18. Moreover, besides the dying declaration, there is no other material to support the case of the prosecution as the substantive evidence of PW-5 is full of inherent omissions and contradictions. This Court is of the opinion that the said irregularities if any, in recording the statement under Section 313 of Cr.P.C. is concerned, cannot be rectified at this stage for the simple reason that the accused has undergone the whole of the sentence and was in custody from 2009 to 2019 and has served the substantive sentence of 10 years and therefore it would be futile to make an endeavour to fill-up lacunae in recording of the statement under Section 313 Cr.P.C.. Hence, the accused deserves to be acquitted of the charges levelled against him. 19. It would be difficult to part with the judgment without appreciating the efforts taken by learned counsel Ms. Shraddha Sawant, who was appointed to espouse the cause of the accused.
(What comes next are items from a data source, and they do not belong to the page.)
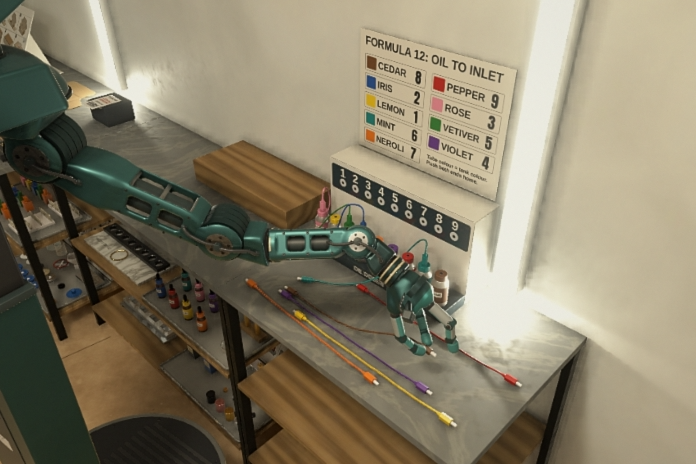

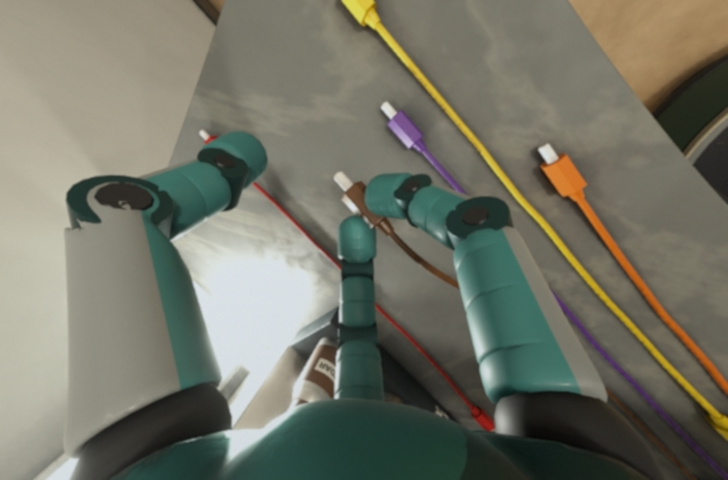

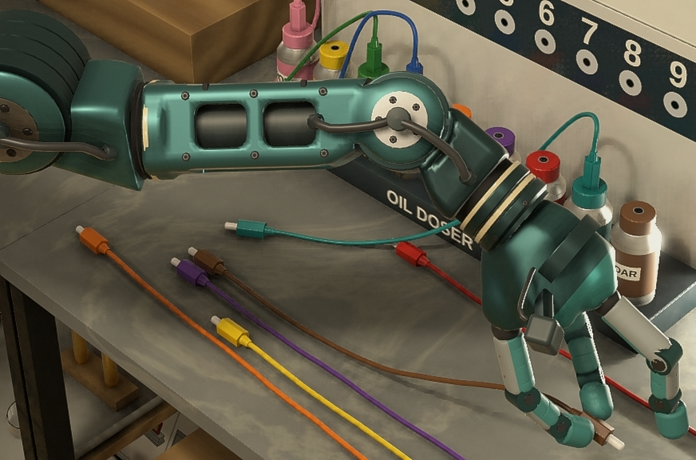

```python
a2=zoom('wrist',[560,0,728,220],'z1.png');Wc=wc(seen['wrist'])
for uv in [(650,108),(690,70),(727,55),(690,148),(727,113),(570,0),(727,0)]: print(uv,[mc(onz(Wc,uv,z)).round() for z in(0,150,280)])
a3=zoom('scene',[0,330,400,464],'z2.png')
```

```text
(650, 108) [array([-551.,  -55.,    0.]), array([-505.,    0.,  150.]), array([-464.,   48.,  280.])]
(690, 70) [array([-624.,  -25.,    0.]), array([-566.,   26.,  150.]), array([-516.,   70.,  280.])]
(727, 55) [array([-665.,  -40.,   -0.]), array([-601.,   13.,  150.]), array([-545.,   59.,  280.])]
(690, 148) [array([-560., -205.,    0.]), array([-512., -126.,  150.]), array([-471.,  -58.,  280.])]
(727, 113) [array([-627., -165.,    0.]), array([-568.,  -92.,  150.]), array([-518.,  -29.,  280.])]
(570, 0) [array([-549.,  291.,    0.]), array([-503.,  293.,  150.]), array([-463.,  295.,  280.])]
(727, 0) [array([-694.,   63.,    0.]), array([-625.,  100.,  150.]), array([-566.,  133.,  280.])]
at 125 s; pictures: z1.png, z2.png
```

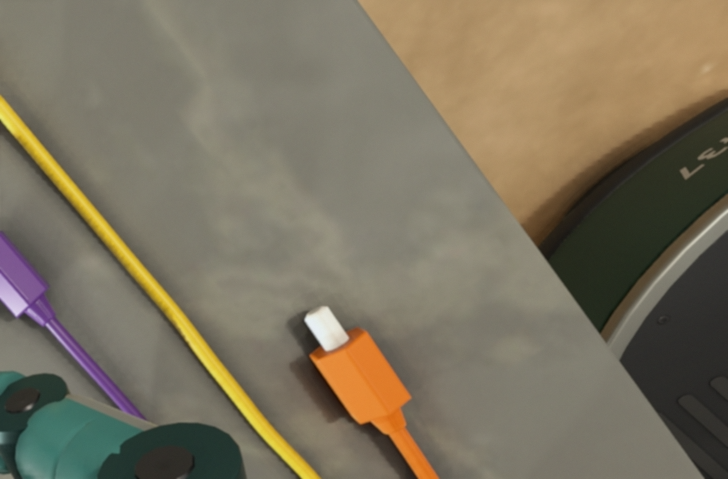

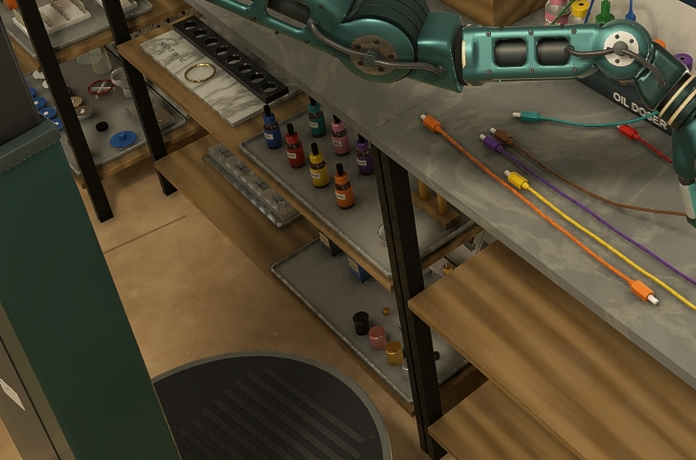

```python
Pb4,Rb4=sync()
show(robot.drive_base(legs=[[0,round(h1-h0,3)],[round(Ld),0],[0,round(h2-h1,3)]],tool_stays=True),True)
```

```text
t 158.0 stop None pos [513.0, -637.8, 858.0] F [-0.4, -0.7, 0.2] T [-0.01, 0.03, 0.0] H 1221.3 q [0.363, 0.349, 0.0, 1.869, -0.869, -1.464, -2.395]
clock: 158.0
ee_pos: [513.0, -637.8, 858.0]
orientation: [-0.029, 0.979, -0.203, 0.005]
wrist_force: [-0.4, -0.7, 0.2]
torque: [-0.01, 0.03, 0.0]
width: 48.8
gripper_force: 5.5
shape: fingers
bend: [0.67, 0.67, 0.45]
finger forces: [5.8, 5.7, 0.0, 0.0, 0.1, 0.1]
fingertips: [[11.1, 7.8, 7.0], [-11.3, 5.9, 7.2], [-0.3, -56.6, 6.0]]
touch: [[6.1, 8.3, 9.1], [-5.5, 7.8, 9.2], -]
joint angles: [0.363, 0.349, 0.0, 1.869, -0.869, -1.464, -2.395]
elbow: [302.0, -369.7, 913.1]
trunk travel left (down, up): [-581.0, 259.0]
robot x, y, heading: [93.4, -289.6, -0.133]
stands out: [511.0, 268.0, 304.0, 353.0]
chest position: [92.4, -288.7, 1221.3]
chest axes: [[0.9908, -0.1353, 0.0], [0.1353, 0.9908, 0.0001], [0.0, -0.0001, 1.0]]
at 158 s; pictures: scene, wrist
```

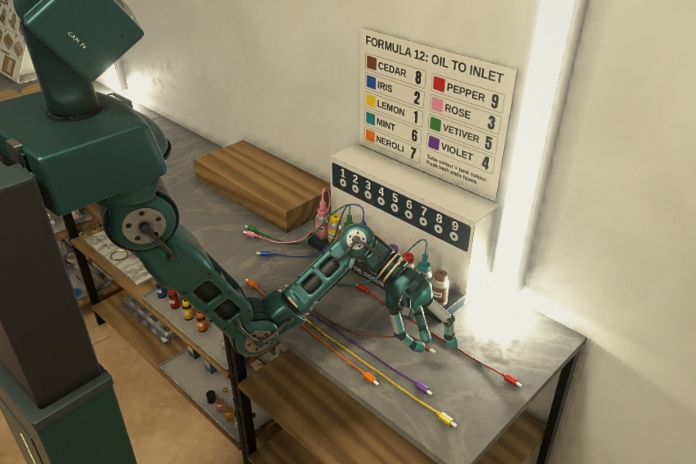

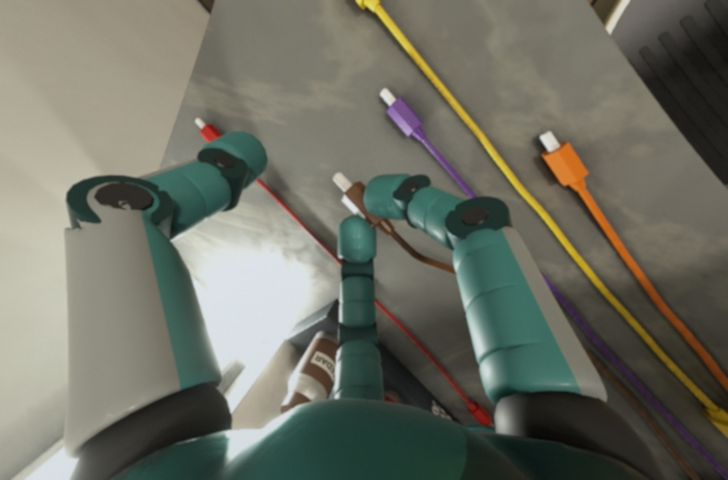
The accused has taken a specific defence that not only the case is false in which he has been implicated but also he was not in the village during the period from 11th October 2009 to 13th October 2009. This has to be read in consonance with the admissions of PW5 that being a Carpenter, the accused/appellant used to remain outside the village for 3-4 days in a week. Hence, the following order : ORDER (I) The appeal is allowed. (II) The conviction awarded to the appellant by the learned Additional Sessions Judge, Kalyan vide judgment and order dated 3rd July 2012 for the offences punishable under Sections 366 (A), 376, 306 and 506 of Indian Penal Code is quashed and set aside. (III) Fine amount if paid, be returned to the accused-appellant as per rule. (IV) The professional fees of Learned Counsel, Ms. Shraddha Sawant, is quantified as per rules. The fees to be paid by High Court Legal Aid Services Committee within three months from today.